As part of the collaboration, Recursion tested Boltz-2 binding affinity against their internal drug discovery data and developed additional machine learning and physics-based benchmarks to ensure its accuracy. The company looks forward to more discovery examples to come with Boltz-2.
Gain control
After the release of Boltz-1, Wohlwend said feedback from the community expressed a desire for more control of model predictions, including the ability for companies to leverage their internal data without having to retrain the model.
To that end, Boltz-2 introduces templating, where proprietary molecular structures can improve the capacity of the model to predict a particular target, and contact and pocket conditioning, where a known binding location on a protein can assist the model in landing a ligand into a structural pocket.
While Boltz-2 is currently positioned to tackle small molecule drug discovery, Barzilay added that one of the biggest advantages of open sourcing Boltz-2 is the release of the training code, which allows drug developers to fine-tune the model to specific modalities of interest to expand generalizability, a capability that was not possible with AlphaFold 3 given its limited accessibility. According to Barzilay, many pharmaceutical collaborators are already investing resources to apply the model to do this exact task.
When asked whether Boltz-2 was capable of eliminating physical experiments, Khan stated that experimental validation remains important.
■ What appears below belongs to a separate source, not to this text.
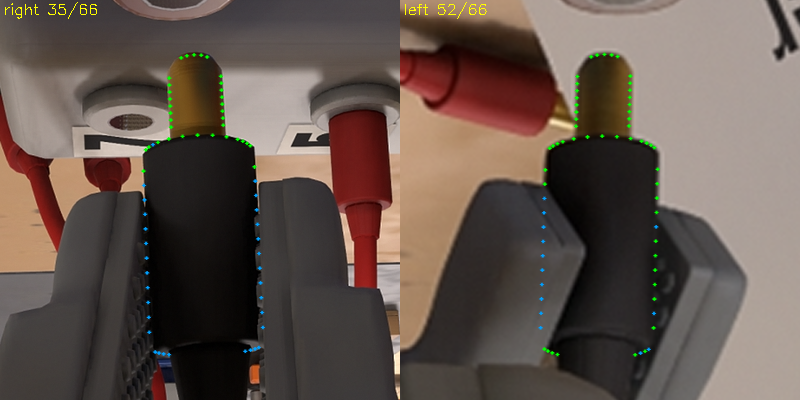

“If you capture the data, the wet and dry lab-in-a-loop can actually improve the algorithms as you learn from the experimental validation,” said Khan. She calls for a need for high-quality fit-for-purpose data sets that continue to improve models and performance.
Once Boltz-2 goes live, Corso told GEN Edge he expects to once again see contributions from across the industry to further build upon the model. Corso also looks forward to how practitioners will use Boltz-2’s scalability to rethink how to design molecular workflows with new creative strategies.
“The road we have ahead will continue to push the boundaries of what is possible to predict in silico even beyond small molecule binding affinity,” said Corso.
Wohlwend said the team has always seen Boltz-1 as a stepping stone rather than the finish line.
“It’s exciting to see Boltz-2 bring us closer to our goal of advancing molecular modeling,” he told GEN Edge. “I hope the model sparks new ideas and gives more biologists the confidence and curiosity to explore the use of machine learning in their own work.”
As clashes between commercial interests and AI collaboration rage on, the field will watch as a new revolution in drug discovery continues to rise from the noise.